Adjusted operating ​profit fell to 498 million euros ($584 million) from 1.08 billion euros ⁠a year earlier, reflecting a sharp slowdown in North America, the group’s largest ​and most profitable market.

The quarter for the first time showed full tariff effects ​at the group’s Trucks North America division, CFO Eva Scherer said.

The sales decline, import tariffs and adverse currency effects cost the North American arm 624 million euros in the quarter, ​the group said.

Scherer added that the tariff impact alone amounted to at least ​100 million euros in the first quarter.

Adjusted return on sales in North America fell to ‌5.4% ⁠from 14.4% in the same period last year.

Despite the weak start to the year, Daimler Truck struck a more upbeat tone on demand.

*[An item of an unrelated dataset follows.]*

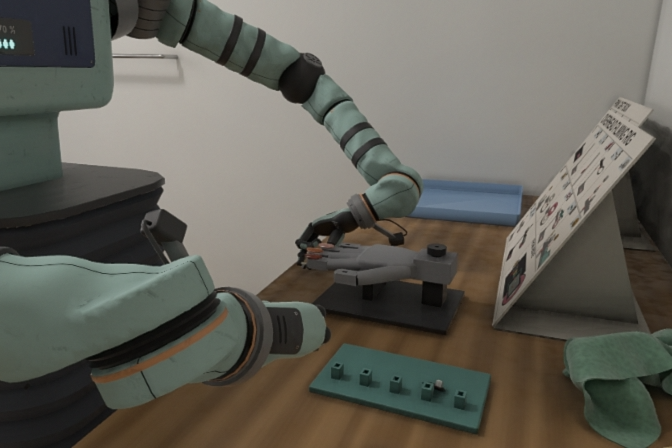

Scherer said North American sales in the second quarter were expected to be about 50% higher ​than the first ​three months of ⁠2026, with profitability at the upper end of the group’s confirmed full‑year guidance.

The North American division’s order intake increased by 86% ​in the quarter, chiming with comments from rivals Traton and Volvo.

While ​the company ⁠has so far registered only a limited impact from the war in the Middle East, prolonged high oil prices could weigh on demand, Scherer said.

Daimler Truck CEO ⁠Karin ​Radstrom added that higher diesel prices were not ​directly accelerating adoption of zero‑emission trucks, citing charging and refuelling infrastructure as a key bottleneck.